PORT ST. LUCIE — The Mets did not escape spring training without a Jacob deGrom scare.

One week before the season begins in Washington, there is suddenly a question of whether their ace will be ready for Opening Day after deGrom reported some tightness in the back of his right shoulder while long-tossing Thursday.

Buck Showalter did not want to sound alarms and did not definitively say that deGrom would be scratched from his scheduled start against the Cardinals on Friday. But the Mets manager said deGrom would have to be pretty persuasive in convincing the team he is OK for the star to take the mound for what is supposed to be his final spring tuneup by him.

The plan, for now, is to see how by Grom feels Friday morning. If the soreness remains, Showalter suggested they likely would send deGrom for an MRI exam.
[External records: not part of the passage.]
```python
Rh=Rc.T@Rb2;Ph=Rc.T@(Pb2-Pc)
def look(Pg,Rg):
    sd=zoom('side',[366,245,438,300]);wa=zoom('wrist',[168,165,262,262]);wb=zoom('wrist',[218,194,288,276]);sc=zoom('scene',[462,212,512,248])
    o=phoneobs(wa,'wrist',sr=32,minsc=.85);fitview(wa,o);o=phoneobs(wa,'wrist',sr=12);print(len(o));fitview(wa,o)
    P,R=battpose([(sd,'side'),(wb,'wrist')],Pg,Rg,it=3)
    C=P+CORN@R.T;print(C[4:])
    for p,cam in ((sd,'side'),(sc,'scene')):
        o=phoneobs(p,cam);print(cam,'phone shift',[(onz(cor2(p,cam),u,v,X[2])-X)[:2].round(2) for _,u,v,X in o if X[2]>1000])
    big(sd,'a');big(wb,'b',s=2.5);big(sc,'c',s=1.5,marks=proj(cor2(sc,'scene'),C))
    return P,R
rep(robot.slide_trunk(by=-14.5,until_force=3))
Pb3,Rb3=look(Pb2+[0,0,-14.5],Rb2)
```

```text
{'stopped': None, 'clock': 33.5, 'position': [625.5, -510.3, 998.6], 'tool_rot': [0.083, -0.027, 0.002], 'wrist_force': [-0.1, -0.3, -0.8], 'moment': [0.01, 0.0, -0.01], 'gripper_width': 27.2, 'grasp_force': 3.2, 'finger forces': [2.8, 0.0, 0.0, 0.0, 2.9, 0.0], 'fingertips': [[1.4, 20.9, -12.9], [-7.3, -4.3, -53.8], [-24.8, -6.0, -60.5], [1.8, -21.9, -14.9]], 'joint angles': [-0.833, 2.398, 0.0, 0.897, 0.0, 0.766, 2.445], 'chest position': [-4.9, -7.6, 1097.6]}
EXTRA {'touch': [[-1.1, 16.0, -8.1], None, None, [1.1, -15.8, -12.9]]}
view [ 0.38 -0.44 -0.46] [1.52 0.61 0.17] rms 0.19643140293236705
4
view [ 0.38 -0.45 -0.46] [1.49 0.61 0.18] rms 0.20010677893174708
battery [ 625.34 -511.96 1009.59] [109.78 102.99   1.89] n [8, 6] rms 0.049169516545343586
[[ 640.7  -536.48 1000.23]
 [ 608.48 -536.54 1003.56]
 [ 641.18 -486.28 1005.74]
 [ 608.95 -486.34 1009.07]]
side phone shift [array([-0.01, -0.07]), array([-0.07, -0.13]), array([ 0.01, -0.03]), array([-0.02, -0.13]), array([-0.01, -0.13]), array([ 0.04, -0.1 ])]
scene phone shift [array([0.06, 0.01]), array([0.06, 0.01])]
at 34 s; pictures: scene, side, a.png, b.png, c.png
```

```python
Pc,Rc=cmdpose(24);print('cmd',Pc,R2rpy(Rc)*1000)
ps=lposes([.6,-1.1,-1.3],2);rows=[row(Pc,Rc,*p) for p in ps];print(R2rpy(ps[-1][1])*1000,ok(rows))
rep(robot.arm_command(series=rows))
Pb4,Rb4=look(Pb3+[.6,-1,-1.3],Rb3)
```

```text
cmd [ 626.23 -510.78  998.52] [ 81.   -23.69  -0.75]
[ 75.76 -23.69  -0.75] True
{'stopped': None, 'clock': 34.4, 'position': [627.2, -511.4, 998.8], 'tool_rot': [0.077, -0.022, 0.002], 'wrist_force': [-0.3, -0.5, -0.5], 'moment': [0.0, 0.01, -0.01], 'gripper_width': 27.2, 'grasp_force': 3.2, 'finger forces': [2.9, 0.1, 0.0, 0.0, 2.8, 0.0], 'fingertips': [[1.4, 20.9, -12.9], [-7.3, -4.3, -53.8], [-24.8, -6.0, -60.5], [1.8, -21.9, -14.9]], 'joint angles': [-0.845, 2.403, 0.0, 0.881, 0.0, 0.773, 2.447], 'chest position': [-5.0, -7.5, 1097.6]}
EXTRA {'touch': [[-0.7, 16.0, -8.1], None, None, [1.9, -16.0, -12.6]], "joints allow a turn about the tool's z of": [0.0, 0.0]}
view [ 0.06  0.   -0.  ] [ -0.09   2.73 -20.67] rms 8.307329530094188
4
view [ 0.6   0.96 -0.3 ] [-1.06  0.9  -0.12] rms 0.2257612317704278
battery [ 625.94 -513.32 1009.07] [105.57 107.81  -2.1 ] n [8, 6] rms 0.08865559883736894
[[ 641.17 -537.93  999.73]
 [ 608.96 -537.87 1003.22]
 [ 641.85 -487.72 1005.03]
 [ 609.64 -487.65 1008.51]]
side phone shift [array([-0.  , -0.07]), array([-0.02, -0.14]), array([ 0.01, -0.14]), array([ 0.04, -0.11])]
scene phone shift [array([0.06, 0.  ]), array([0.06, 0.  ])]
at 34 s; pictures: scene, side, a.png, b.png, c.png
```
“Let’s see what [Friday] brings,” said Showalter, who added the Mets had baked in an extra day for each starter leading up to the season for a scenario like this one, in which deGrom could throw Saturday instead.

Jacob de Grom
Jacob de Grom
Corey Sipkin

When he met with reporters after the Mets’ 7-3 loss to the Nationals at Clover Park on Thursday, Showalter mentioned the possibility of rain in the forecast as a potential reason for deGrom to not pitch in the Grapefruit League game Friday. He then returned to reporters about 20 minutes later to reveal he and deGrom had discussed the discomfort in his office earlier in the day, and the concerns larger than the weather.

“I’d be surprised if he pitched [Friday]rain or no rain,” said Showalter, whose camp had been quiet until this development.

The Mets’ championship hopes reside on their unmatchable top of the rotation of deGrom and Max Scherzer, but injuries are always the concern, and they might have arrived already.

DeGrom has appeared in two Grapefruit League games and has been characteristically dominant, allowing one run in five innings while striking out 10, and perhaps uncharacteristically restrained.

After deGrom — the most dominant pitcher in baseball — did not make a start after July 7 last year because of a low-grade tear of the ulnar collateral ligament, he has said this spring he has focused on being “smooth” and not trying to throw at max effort.

While tag-teaming with Scherzer on Monday, deGrom’s four-seam fastball averaged 97.2 mph, still often untouchable but a few ticks down from his average last season.

The focus has been on building up safely, especially critical because of the shortened spring training that can put a strain on pitchers, whose bodies are used to a specific routine.

In a normal spring, the Mets could rest de Grom — even if he feels perfectly fine in the coming days — and still feel comfortable they could have him ready for the start of the season. This is not a normal spring, and if deGrom takes a few days off, perhaps Scherzer gets the ball against the Nationals.

“If you shorten up spring, that buffer or safety net won’t be there,” Showalter said in December. “It’s going to be tough.”